For RNA hybridization experiments, the original fluorescence intensity data were pre-processed using lowess smoothing and an ANOVA linear model [31]. The normalized Cy-5/Cy-3 log2(ratio) values were taken to reflect the relative gene expression level changes. The statistically significant genes were identified by using SAM package [34] at less than 1% FDR at the 90th percentile for each time-point. Genes differentially expressed throughout the time-course were selected as described in the text. Hierarchical clustering analysis was performed in CLUSTER and visualized in TREEVIEW [67]. The Synechocystis gene-sets were assembled according to Cyanobase database [13, 68], and analyzed using a modified gene set analysis method [32]. It was shown that this gene set analysis method is more powerful than other gene set enrichment analysis methods [69, 70]. The free Microsoft Excel Add-in, downloaded from [71], was used to perform both SAM individual gene and gene set analyses.

Quantitative reverse-transcription – PCR

Relative abundances of several transcripts (Table S2) [see Additional file 4] were independently verified by SYBR Green real-time PCR according to the manufacturer's protocol (Applied Biosystems, Foster City, CA, USA). Bulk cDNA samples were synthesized from total RNA using Taqman reverse transcription reagents (Applied Biosystems, Foster City, CA, USA) and random hexamers as primers. The gene-specific primers were designed using Primer3 software [72] according to the real-time PCR guidelines, and listed in Table S2. The relative abundance of each transcript (normalized to internal control genes 16S rRNA, trpA, or lysC) with respect to the control sample was measured in triplicates and calculated according to the comparative C t method [73].

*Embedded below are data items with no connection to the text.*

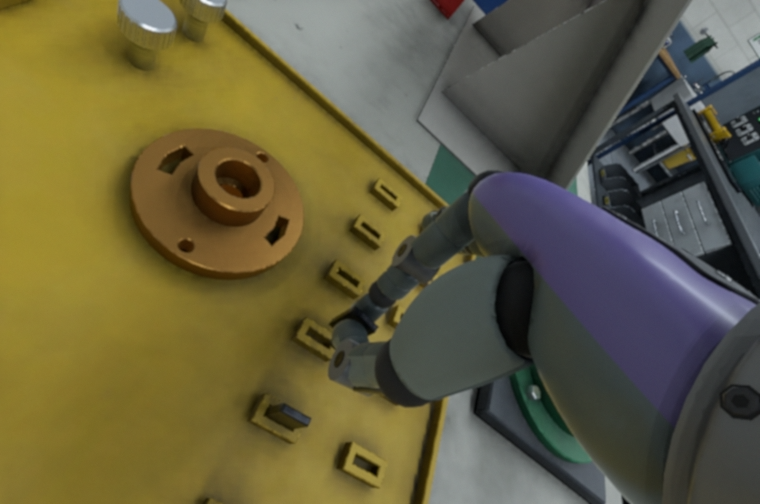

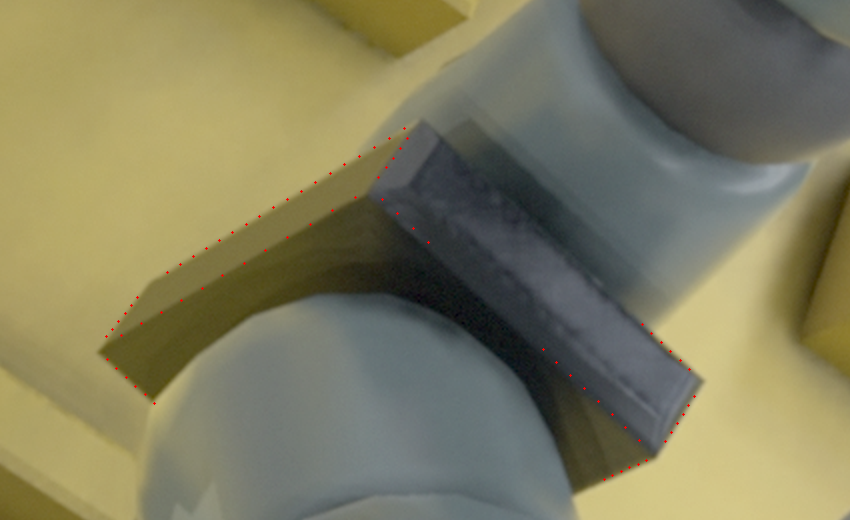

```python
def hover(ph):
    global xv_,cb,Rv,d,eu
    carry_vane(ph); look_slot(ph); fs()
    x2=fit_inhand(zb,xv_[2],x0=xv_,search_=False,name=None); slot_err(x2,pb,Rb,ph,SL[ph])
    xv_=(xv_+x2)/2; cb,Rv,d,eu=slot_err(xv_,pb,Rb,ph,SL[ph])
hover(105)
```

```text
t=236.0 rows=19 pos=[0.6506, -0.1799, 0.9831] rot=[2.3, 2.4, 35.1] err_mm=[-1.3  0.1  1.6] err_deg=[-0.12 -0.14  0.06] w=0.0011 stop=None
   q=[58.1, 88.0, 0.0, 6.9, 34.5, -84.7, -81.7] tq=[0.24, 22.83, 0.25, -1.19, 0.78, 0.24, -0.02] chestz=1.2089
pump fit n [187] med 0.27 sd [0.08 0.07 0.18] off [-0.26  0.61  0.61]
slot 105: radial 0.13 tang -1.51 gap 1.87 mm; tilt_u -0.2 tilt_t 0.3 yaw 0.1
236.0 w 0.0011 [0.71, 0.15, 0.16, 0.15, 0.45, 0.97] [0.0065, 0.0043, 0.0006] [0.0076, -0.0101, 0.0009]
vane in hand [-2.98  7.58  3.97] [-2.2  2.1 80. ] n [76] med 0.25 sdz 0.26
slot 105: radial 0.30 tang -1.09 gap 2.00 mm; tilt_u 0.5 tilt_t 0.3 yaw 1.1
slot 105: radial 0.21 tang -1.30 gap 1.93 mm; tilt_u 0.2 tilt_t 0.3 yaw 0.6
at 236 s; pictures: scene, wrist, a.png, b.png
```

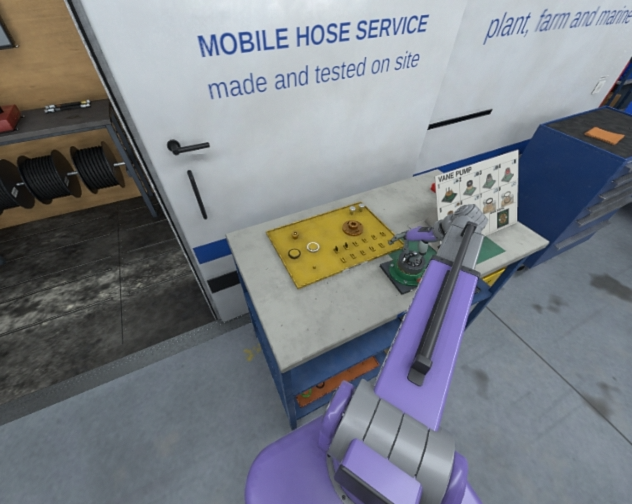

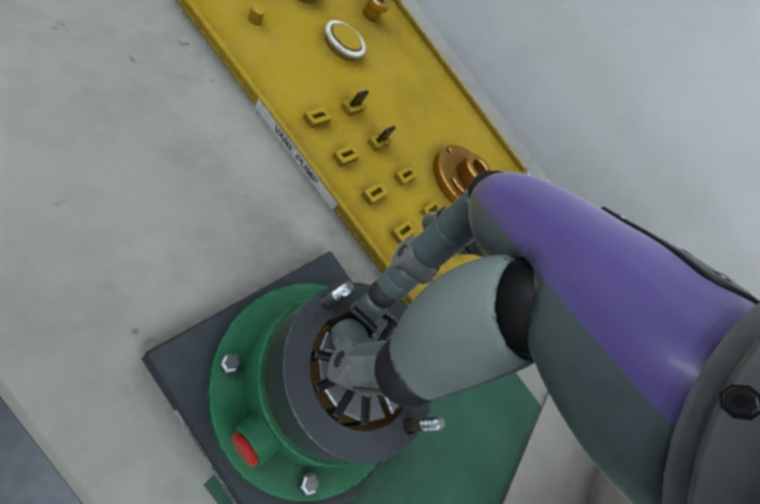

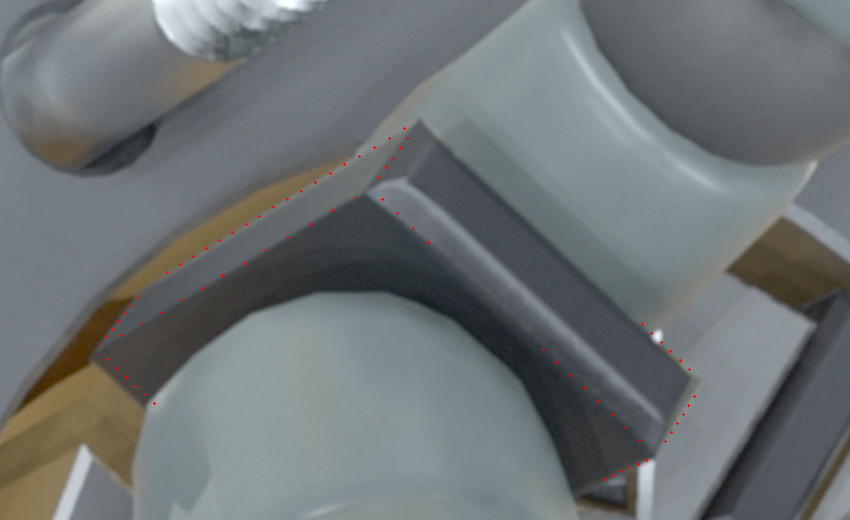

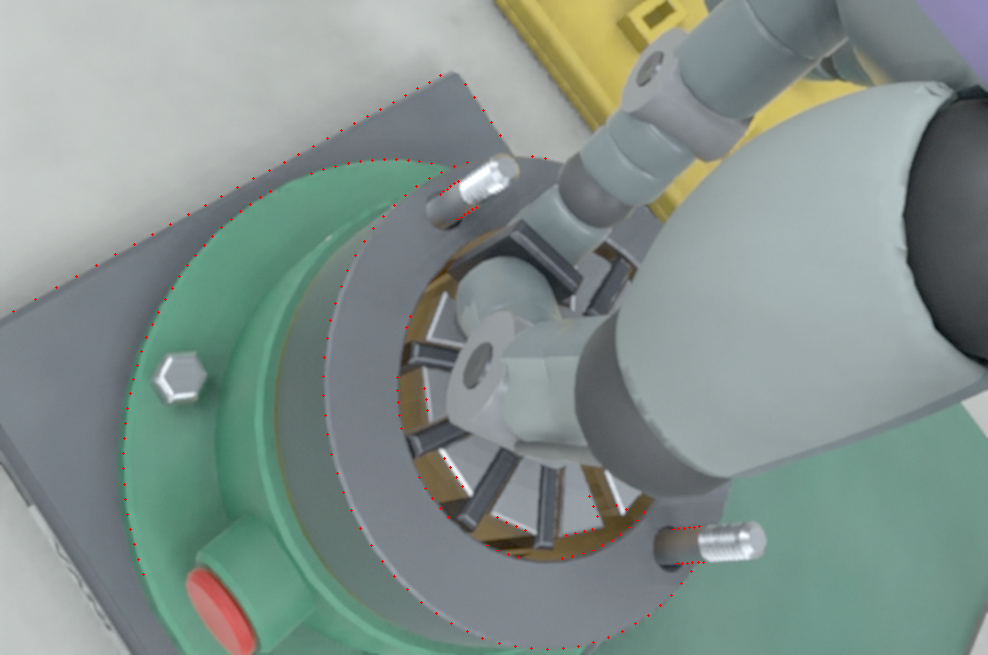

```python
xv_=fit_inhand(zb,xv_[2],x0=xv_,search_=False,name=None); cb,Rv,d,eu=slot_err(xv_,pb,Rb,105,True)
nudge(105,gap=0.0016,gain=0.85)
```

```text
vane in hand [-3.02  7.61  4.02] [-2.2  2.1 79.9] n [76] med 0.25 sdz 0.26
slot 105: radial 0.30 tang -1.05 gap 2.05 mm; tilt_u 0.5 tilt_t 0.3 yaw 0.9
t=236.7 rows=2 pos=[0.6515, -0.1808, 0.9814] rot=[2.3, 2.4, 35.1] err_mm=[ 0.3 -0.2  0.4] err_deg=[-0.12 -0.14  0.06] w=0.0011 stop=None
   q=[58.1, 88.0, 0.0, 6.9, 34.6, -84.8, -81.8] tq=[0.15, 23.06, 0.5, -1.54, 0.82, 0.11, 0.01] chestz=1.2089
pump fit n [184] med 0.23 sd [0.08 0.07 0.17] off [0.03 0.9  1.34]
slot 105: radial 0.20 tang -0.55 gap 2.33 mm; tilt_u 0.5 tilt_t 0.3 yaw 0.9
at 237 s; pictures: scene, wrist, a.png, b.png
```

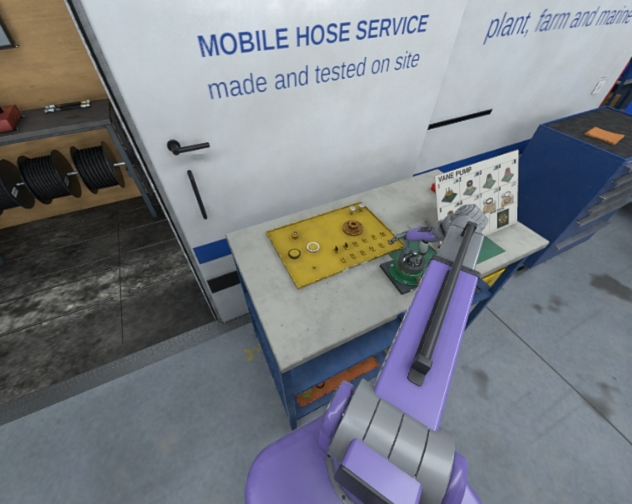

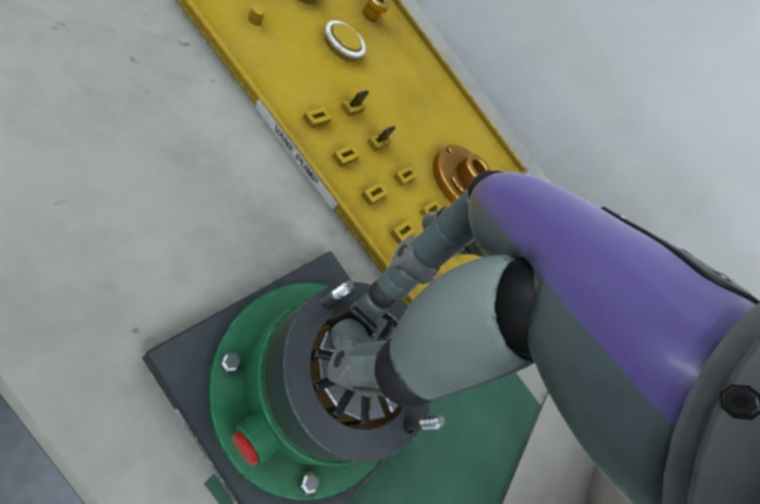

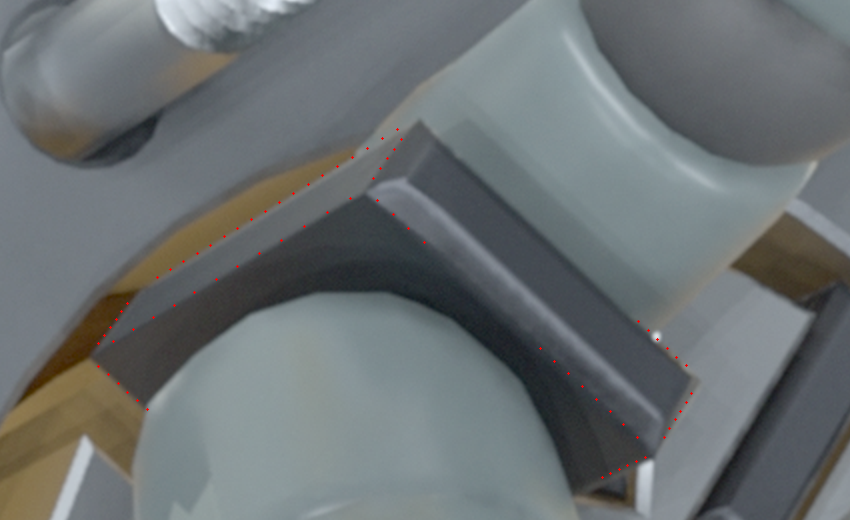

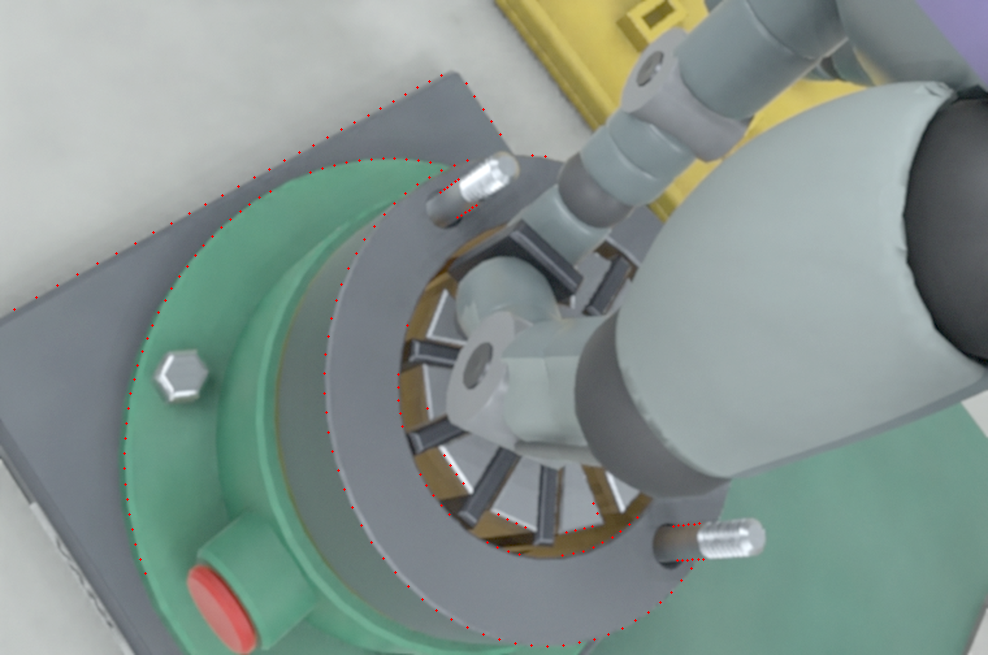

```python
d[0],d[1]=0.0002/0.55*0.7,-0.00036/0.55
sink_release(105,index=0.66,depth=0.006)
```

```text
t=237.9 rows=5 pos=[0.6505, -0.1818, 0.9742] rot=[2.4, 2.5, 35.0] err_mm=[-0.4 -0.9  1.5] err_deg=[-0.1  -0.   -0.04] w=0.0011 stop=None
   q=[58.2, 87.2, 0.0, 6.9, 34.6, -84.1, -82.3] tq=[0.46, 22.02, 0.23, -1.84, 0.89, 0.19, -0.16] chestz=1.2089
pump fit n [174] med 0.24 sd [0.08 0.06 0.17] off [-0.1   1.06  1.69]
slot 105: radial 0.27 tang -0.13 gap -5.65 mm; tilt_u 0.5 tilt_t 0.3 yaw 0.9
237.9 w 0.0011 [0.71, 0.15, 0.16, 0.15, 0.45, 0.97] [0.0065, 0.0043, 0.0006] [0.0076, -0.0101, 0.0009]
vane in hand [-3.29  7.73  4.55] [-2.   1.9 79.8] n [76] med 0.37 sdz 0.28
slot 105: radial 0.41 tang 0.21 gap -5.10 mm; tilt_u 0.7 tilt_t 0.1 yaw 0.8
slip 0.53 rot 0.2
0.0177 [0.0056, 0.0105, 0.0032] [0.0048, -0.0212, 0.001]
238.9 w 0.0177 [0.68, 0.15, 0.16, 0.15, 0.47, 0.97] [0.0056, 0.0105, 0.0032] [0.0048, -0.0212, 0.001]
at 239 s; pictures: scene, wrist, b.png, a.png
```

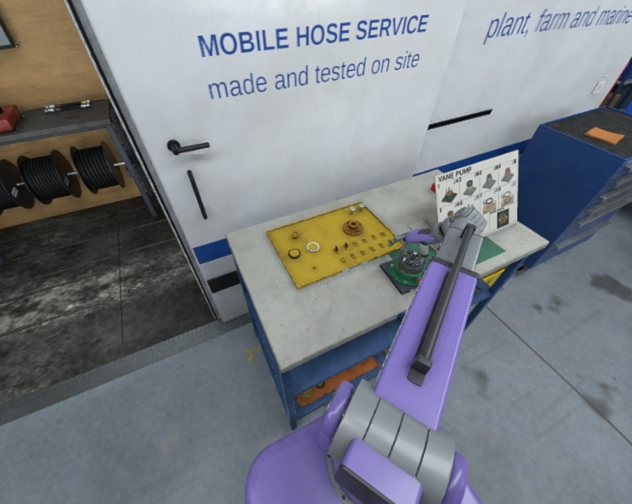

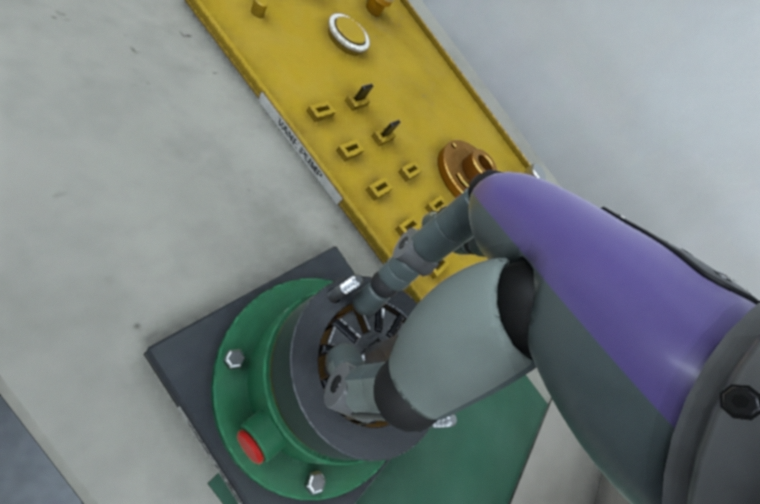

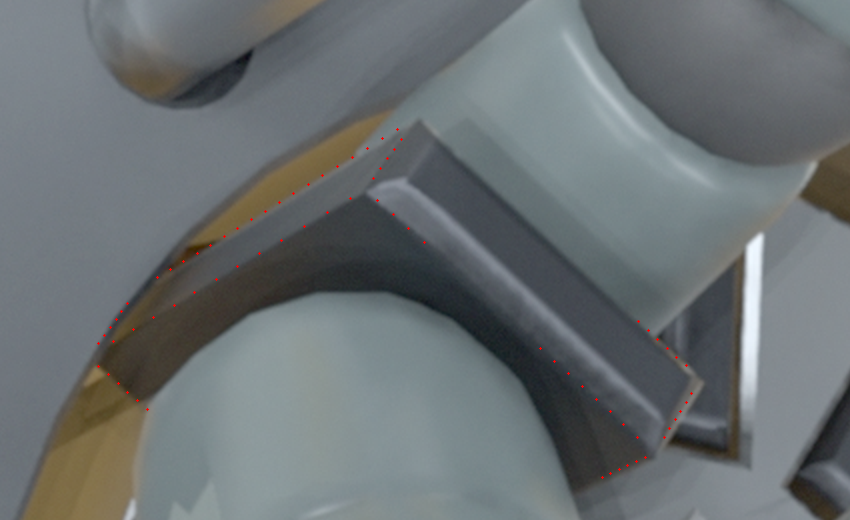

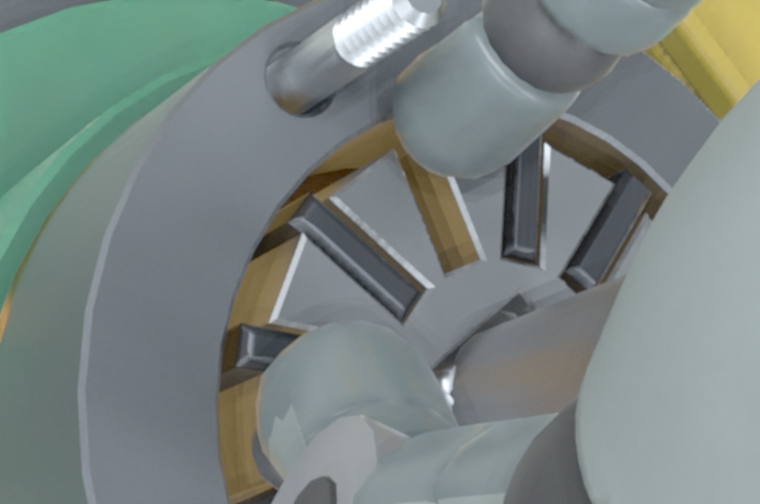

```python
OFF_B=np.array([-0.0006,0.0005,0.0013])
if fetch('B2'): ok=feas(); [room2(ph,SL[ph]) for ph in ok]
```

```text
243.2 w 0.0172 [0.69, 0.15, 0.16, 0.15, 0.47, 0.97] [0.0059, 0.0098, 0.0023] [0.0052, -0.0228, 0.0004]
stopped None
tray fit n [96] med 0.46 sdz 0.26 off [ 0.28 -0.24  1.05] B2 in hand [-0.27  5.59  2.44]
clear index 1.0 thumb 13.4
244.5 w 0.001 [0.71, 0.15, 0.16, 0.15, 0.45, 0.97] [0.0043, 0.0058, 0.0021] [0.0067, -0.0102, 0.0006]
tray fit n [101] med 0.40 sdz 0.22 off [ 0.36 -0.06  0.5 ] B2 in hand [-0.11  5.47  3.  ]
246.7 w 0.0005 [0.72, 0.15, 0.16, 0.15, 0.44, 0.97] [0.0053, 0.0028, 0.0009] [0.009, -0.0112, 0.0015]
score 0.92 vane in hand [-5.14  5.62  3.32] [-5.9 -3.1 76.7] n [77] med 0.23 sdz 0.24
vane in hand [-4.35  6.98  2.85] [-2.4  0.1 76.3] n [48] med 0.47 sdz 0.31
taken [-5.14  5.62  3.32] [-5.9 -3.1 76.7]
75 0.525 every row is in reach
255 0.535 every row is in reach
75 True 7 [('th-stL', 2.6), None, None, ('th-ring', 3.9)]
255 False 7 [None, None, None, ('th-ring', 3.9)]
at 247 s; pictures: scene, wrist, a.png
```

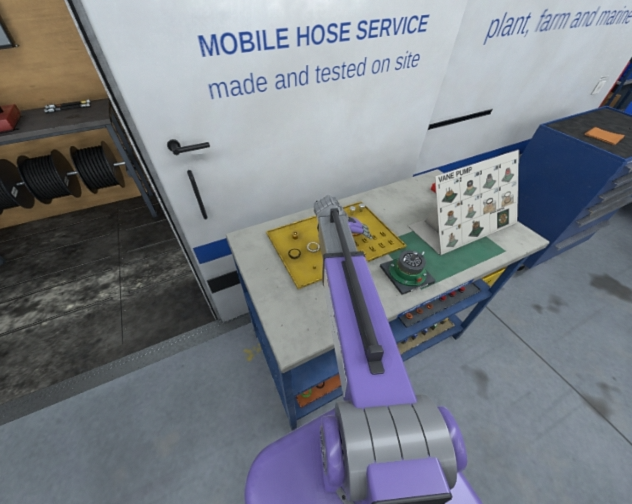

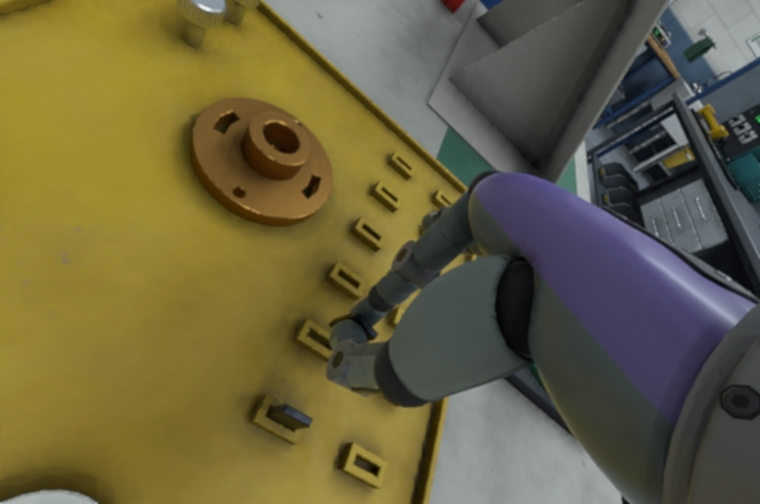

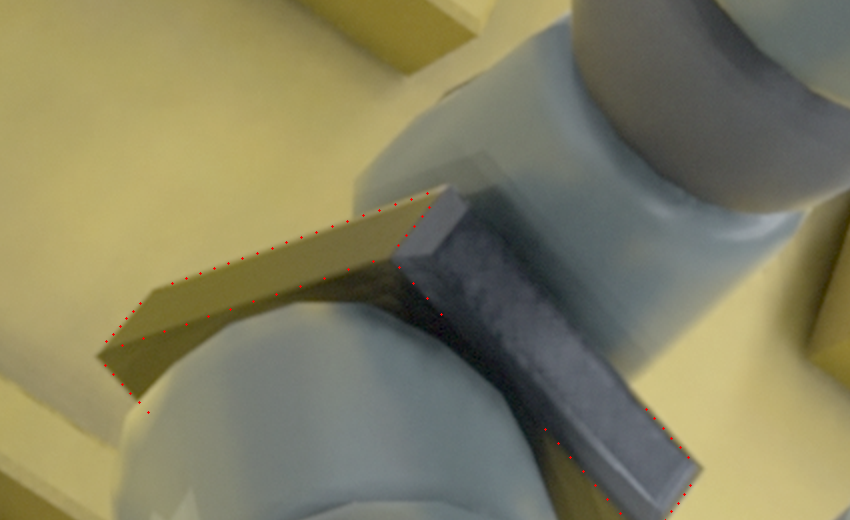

Hydrogen evolution measurement

Seven ml cell samples were incubated in long cylindrical tubes with no head space under the same growth condition as that of S deprivation microarray experiment. The photoautotrophic incubation was allowed to proceed for a period of at least 24 hr before H2 was measured. Following incubation, the samples were centrifuged before H2 content of the supernatant was analyzed using a membrane inlet mass spectrophotometer (Bay Instruments, Easton, MD, USA) which has been shown effective in measuring dissolved gases in water [74] and cell culture samples [75]. The H2 content of the cell sample was calculated based on air equilibrated deionized water as a blank control. Hydrogen production was normalized by OD730 nm. The H2 evolution from a parallel +S control culture was also measured. The measurements were performed in technical triplicates.

Microarray data availability

The microarray data are accessible online through NCBI Gene Expression Omnibus (GEO) [76] series accession number GSE11970.